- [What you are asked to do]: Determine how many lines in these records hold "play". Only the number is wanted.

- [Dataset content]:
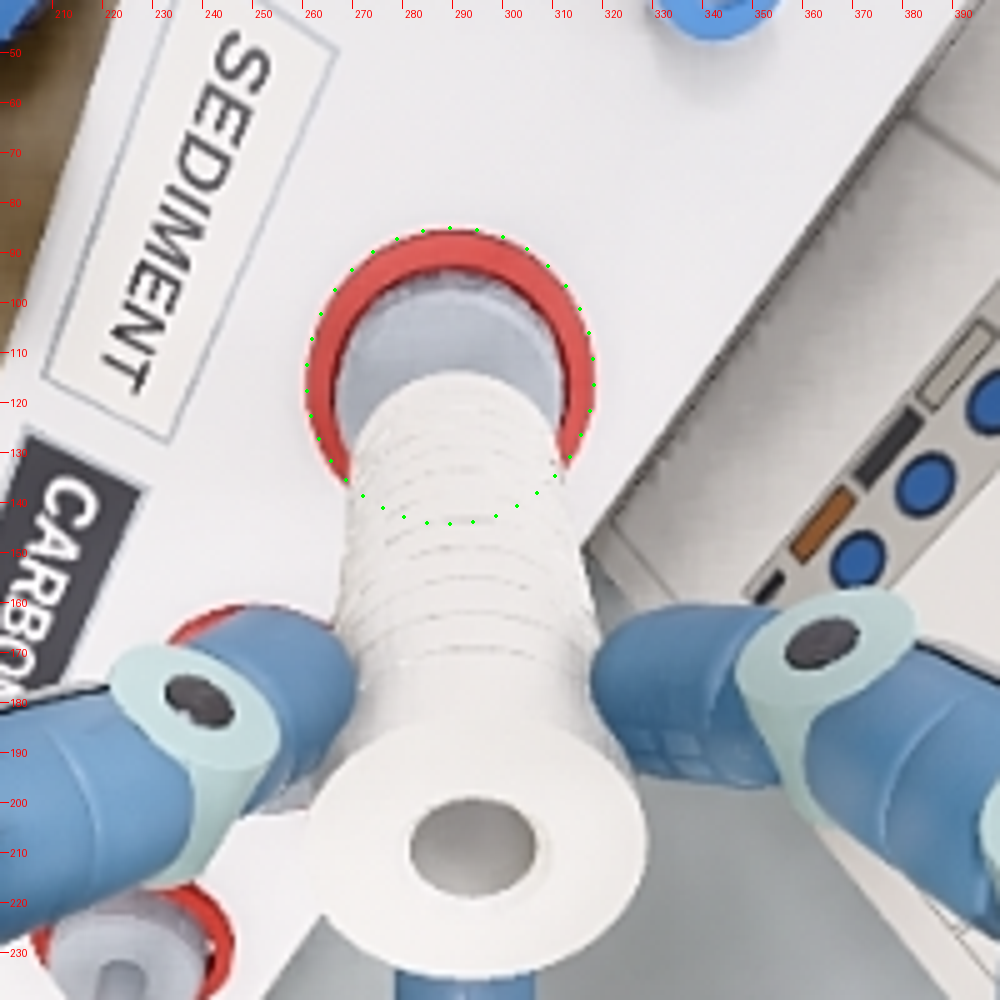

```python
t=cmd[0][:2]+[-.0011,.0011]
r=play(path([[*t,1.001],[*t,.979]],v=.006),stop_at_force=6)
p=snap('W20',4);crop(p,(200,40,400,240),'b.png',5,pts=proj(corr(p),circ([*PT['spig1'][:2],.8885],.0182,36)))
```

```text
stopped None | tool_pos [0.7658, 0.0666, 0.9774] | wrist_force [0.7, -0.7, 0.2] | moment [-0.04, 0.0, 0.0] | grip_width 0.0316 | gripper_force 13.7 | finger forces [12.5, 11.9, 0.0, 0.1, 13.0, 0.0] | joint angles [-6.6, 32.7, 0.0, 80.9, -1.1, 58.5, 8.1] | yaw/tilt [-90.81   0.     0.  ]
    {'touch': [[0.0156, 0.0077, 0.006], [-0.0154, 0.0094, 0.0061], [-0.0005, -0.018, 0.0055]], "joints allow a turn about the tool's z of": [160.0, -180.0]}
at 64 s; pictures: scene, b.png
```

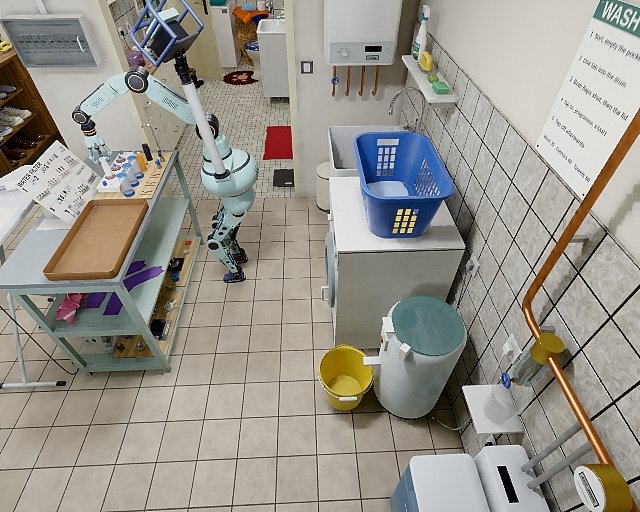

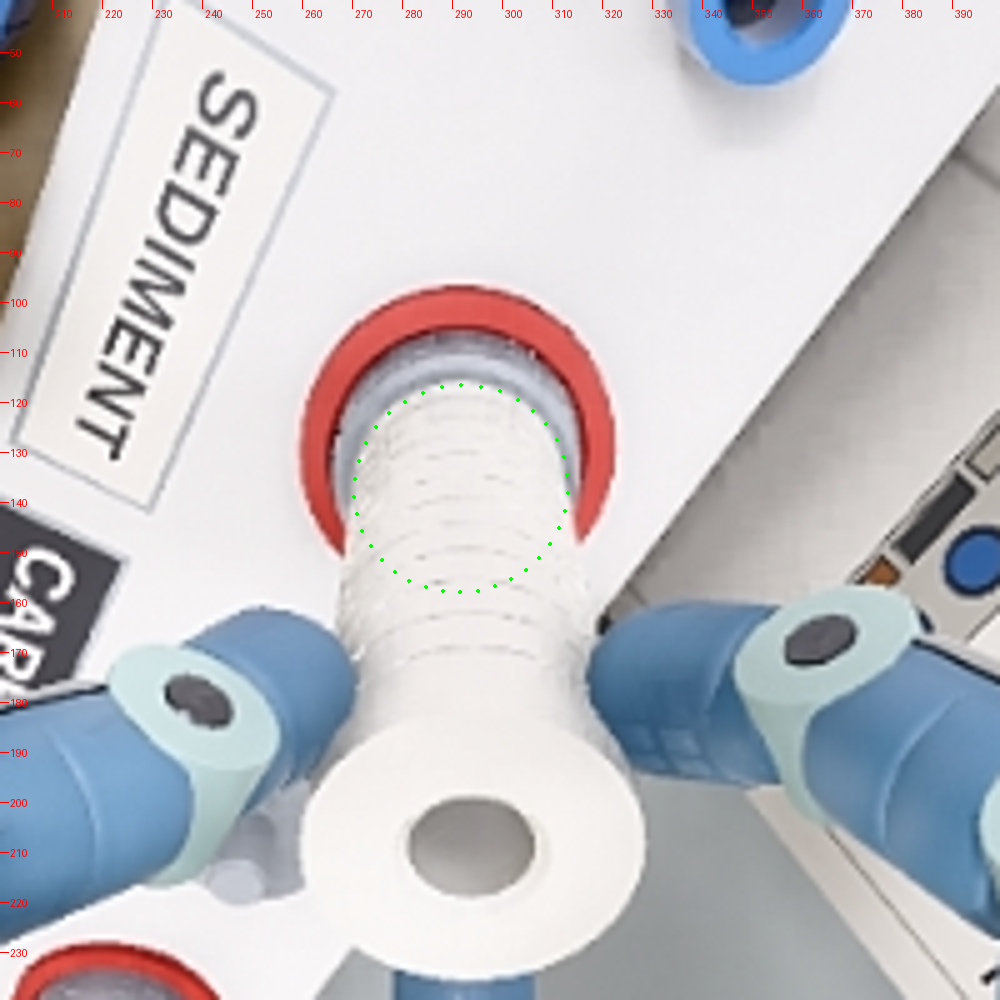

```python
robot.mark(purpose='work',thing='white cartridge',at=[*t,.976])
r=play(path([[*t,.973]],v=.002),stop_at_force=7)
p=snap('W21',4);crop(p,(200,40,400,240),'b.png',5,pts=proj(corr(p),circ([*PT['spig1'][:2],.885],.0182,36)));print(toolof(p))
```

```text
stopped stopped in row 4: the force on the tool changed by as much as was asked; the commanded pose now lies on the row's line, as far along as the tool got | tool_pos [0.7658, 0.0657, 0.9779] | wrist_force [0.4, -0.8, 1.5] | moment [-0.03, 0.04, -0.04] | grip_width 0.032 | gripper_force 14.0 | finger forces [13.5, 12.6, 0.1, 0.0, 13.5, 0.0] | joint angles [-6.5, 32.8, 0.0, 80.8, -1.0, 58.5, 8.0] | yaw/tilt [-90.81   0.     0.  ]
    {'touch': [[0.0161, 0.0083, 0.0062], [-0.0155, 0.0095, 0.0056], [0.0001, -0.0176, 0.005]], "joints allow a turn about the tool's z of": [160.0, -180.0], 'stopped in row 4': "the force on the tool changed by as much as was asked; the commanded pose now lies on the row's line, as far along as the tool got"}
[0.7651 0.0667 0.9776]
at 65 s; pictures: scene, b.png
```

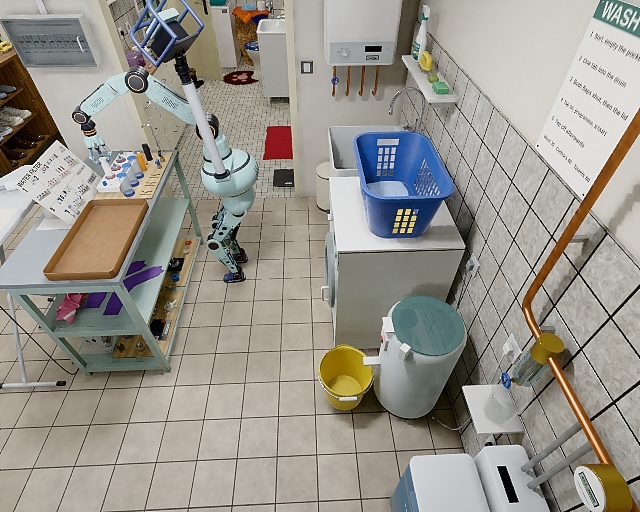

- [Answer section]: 2